История – это какофония. Это оркестр перед началом настройки, где гобой играет свое, скрипки – свое, а литавры вообще молчат, потому что ударник проспал репетицию. Это нотный лист, исписанный правками, кляксами, чьими-то слезами и, что страшнее всего, – следами цензорских ножниц, вырезающих целые такты, чтобы публика, не дай Бог, не услышала правды. Это – бесконечный диссонанс, который лишь изредка, в моменты высшего напряжения, рождает тот самый аккорд, от которого лопаются струны, замирает сердце и, как в прологе к нашей истории, с оглушительным звоном рушится хрустальная люстра над головами сытой, равнодушной публики.
Когда-то, в книге под названием «Одним Светом», я рассказывал вам историю одной семьи, запечатленную на старых стеклянных негативах. Историю братьев – Петра и Николая, – которые смотрели в разные стороны, но были связаны одной рамой, одной трещиной, одной Россией. Той самой Россией, где вечно спорят строитель и художник, прагматик и мечтатель, человек воли и человек совести. Я думал, та книга – точка. Я ошибался. И ошибка эта, дорогой читатель, дорогого стоит.
История не терпит точек. Она ставит многоточия, и каждое из них – приглашение продолжить разговор. Потому что за одной двойной экспозицией всегда скрывается другая. За одним спором – новый, еще более горький. За одной порванной струной – целый оркестр, готовый сорваться в крик. За судьбой братьев Москвиных проступают иные судьбы, иные голоса, иные диссонансы. И не услышать их – значит добровольно заткнуть уши воском, как делали спутники Одиссея, проплывая мимо Сирен. Только сирены наши не поют – они молчат. И молчание это оглушительнее любого крика.
В тот день, когда я закрыл последнюю страницу «Одним Светом», когда стихли отголоски споров о картине «Братья», когда стеклянные негативы нашли свое место в музейных витринах и частных коллекциях, я поклялся себе: больше никаких семейных саг, никаких архивов, никаких пыльных чердаков. Я устал. Устал ворошить чужую боль, устал слышать голоса из прошлого, устал от тяжести чужой памяти, которая, как назойливый мотив, не желала отпускать.
Но память, как я уже говорил, не спрашивает. Она звучит во мне то тихим пиццикато – отрывистым, колючим, напоминающим о себе в самые неподходящие моменты, – то нарастающим фортиссимо, заглушающим голоса живых, реальных людей, сидящих рядом за ужином. Она – как тот самый генерал-бас, о котором пишут в учебниках теории музыки: невидимая основа, на которой держится все здание гармонии. Убери его – и рухнет все. Фальшиво, но громко.
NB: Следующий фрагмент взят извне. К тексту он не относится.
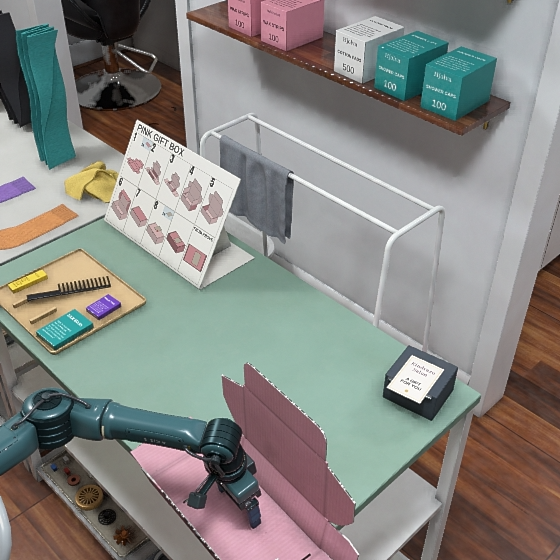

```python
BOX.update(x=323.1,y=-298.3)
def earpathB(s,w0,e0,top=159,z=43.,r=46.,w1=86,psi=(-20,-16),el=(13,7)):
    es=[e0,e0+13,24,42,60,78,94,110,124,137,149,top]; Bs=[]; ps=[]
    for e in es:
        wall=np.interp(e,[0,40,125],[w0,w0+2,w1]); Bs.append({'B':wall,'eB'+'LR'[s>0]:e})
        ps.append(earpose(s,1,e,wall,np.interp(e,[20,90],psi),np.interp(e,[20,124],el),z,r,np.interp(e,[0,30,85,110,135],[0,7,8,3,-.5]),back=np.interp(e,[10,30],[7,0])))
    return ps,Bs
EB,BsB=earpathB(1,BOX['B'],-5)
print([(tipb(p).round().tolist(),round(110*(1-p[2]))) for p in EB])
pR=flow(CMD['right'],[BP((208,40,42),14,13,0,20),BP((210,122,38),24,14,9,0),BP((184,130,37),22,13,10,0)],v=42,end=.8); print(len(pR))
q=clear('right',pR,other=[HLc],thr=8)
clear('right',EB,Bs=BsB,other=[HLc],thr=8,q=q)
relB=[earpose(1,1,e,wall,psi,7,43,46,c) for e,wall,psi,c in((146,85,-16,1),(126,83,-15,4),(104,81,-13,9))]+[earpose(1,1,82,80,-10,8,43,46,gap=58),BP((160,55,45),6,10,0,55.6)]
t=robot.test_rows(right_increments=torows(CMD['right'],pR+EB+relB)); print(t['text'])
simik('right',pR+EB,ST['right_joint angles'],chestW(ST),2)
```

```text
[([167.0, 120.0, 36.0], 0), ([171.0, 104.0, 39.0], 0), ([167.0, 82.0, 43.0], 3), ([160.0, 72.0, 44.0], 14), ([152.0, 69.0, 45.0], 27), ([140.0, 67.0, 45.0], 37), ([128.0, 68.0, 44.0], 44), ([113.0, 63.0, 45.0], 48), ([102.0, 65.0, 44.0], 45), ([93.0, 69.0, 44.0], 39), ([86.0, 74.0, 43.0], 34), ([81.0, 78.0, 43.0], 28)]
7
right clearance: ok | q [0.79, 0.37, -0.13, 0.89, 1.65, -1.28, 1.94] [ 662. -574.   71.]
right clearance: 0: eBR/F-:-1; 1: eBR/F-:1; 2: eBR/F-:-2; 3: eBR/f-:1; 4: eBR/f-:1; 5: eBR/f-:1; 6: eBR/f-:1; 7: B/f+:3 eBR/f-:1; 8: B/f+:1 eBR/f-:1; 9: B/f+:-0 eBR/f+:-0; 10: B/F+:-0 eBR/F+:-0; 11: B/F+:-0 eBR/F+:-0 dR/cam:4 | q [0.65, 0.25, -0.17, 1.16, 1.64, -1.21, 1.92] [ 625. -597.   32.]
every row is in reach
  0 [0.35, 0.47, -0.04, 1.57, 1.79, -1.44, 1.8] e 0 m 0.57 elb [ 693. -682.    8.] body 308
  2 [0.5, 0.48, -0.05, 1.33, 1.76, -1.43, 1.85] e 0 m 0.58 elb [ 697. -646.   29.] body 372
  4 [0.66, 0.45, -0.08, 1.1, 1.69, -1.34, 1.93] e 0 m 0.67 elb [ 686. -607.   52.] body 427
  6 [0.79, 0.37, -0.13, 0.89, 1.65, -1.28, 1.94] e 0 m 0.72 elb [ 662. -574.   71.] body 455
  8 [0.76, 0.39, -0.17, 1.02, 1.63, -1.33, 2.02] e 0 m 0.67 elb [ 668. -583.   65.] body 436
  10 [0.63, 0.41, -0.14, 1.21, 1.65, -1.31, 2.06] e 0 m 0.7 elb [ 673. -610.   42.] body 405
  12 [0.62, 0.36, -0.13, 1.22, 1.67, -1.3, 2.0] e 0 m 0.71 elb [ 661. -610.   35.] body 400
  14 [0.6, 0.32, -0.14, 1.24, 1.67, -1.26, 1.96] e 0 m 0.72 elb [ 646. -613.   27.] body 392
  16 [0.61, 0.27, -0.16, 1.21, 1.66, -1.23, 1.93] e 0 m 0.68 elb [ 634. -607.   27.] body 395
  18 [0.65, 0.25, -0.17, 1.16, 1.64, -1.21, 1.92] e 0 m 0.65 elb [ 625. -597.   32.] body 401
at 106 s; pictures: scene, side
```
И однажды, дождливым ноябрьским вечером, когда за окном моей московской квартиры (той самой, на Арбате, где когда-то Даниил Голицын нашел негативы в стене) ветер завывал на одной, бесконечно тянущейся ноте, я разбирал коробку с бумагами, доставшуюся мне от одного знакомого антиквара. Того самого, что когда-то, в девяносто пятом, помогал Даниилу с организацией выставки, а после смерти Даниила (да, дорогой читатель, и эта история знает свои утраты, но о них позже) привез мне его архив. Просто так. «На память», – сказал он. «О ком?» – спросил я. «О себе самом, – усмехнулся антиквар. – Мы все – часть этой пленки».
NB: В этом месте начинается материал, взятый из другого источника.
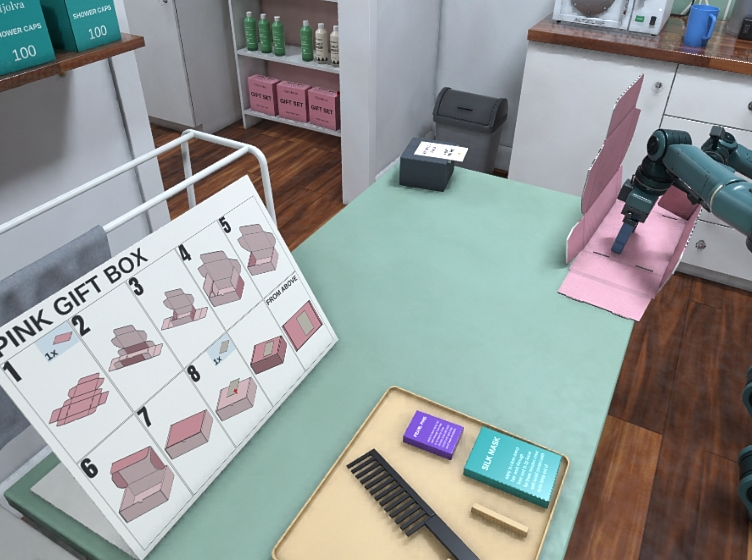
В коробке были письма, фотографии, какие-то квитанции, старые афиши концертов Московской консерватории начала века. И вдруг мои пальцы наткнулись на нечто, что не было бумагой. Плотное, в кожаном переплете, с потертыми углами и следами воска на обложке.
Я открыл.
Это была не фотография. Это была партитура. Старая, выцветшая, с обгоревшими краями, словно ее пытались сжечь, но не смогли – то ли огонь пожалел, то ли рука поднялась не до конца. На титульном листе, выведенном витиеватым, почти каллиграфическим почерком XVIII века, значилось: «Крепостная. Опера в пяти действиях. Сочинение крепостного человека Громова, 1799 год, вольному вдохновению посвящается».
А рядом, на полях, чьей-то торопливой, дрожащей рукой (не то автора, не то первого читателя) было выведено химическим карандашом, уже в XX веке: «Сия опера погубила сочинителя и едва не погубила слушателей. Ибо правда, облеченная в звуки, опаснее штыка. Не верьте тем, кто говорит, что музыка безобидна. Музыка – это обнаженный нерв истории. Дернешь – и закричит вся Россия».
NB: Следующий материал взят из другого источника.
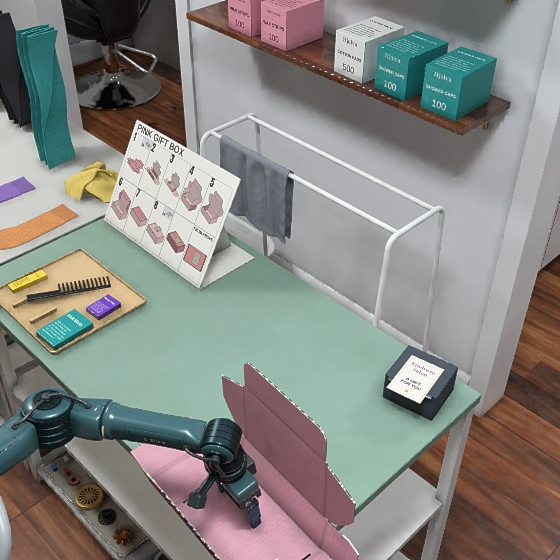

И тут же – приписка другим почерком, гораздо более поздним, почти нашим современником, шариковой ручкой, синими чернилами, расплывшимися от времени и, кажется, от слез: «Лева, не смей! Они снова убьют. Твоя прабабка уже поплатилась за то, что пела не те песни. Беги от музыки, как от чумы. Но если не можешь бежать – играй так, чтобы рухнули люстры. Чтобы осколками хрусталя посекло их сытые рожи. Чтобы запомнили. Чтобы не смели больше врать под фанеру».
Понимаете? До вас доходит? Ко мне в руки попал не просто документ. Не просто артефакт. Попала эстафета. Точно такая же, как те стеклянные пластинки 1913 года, как картина «Братья», как дневники Николая Москвина, как тот злополучный негатив с двойной экспозицией, где на заднем плане проступают силуэты еще не рожденных.
Только теперь вместо изображения – звук. Вместо теней – ноты. Вместо раскола между братьями – пропасть между теми, кто создает, и теми, кто покупает; между теми, кто чувствует, и теми, кто имитирует чувства; между теми, для кого музыка – жизнь, и теми, для кого она – всего лишь фон для коктейлей, для светских раутов, для деловых переговоров, где решаются судьбы миллионов под звуки бездарного джаза.
Я снова оказался перед выбором. Перед той же развилкой, что и герои моей первой книги. Перед проклятой русской развилкой, где на каждом столбе написано: «Направо пойдешь – правду найдешь, да голову сложишь. Налево пойдешь – совесть продашь, да в тепле проживешь. Прямо пойдешь – коня потеряешь». А конь-то у нас один – душа.
Закрыть коробку, задвинуть подальше, забыть о существовании этой ветхой рукописи, притвориться, что ее нет? Или открыть, впустить в свою жизнь новую историю, новую боль, новую надежду, новых людей, которые, даже мертвые, будут требовать, чтобы их голоса прозвучали?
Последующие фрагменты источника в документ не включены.